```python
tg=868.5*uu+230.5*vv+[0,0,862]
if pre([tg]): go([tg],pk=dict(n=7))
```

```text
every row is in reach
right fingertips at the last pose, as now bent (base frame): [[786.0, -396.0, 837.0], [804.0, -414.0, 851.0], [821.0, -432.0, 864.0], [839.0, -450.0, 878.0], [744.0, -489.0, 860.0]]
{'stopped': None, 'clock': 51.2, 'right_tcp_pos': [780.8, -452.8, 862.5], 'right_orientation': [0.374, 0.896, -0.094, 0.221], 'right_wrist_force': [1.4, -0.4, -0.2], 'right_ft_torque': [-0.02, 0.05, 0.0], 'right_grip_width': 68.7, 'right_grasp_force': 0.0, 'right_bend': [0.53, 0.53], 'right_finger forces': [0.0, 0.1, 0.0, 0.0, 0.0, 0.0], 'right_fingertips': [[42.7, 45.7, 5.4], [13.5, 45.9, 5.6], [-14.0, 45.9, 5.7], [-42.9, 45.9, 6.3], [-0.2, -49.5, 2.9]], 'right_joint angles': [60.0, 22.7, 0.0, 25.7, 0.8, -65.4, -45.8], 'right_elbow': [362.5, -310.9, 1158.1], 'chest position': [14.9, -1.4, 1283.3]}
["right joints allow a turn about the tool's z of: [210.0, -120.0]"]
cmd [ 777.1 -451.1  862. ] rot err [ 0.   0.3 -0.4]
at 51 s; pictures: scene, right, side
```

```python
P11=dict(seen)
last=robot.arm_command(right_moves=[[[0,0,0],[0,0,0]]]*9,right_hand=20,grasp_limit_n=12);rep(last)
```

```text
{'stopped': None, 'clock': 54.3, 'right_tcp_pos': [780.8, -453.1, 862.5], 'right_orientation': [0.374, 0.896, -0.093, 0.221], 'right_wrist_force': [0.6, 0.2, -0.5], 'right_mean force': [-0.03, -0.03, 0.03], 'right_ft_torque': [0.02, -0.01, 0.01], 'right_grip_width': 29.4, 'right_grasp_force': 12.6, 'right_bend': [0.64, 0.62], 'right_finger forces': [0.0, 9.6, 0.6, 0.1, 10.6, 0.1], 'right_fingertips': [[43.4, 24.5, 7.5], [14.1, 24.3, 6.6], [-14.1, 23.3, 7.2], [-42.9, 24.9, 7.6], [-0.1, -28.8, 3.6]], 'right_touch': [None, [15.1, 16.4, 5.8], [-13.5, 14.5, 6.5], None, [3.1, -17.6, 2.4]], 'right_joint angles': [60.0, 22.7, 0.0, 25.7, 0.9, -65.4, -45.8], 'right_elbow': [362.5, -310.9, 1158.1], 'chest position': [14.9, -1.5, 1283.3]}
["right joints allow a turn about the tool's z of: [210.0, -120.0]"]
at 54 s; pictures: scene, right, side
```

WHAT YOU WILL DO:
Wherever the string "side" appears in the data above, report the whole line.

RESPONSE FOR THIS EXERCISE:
at 51 s; pictures: scene, right, side
at 54 s; pictures: scene, right, side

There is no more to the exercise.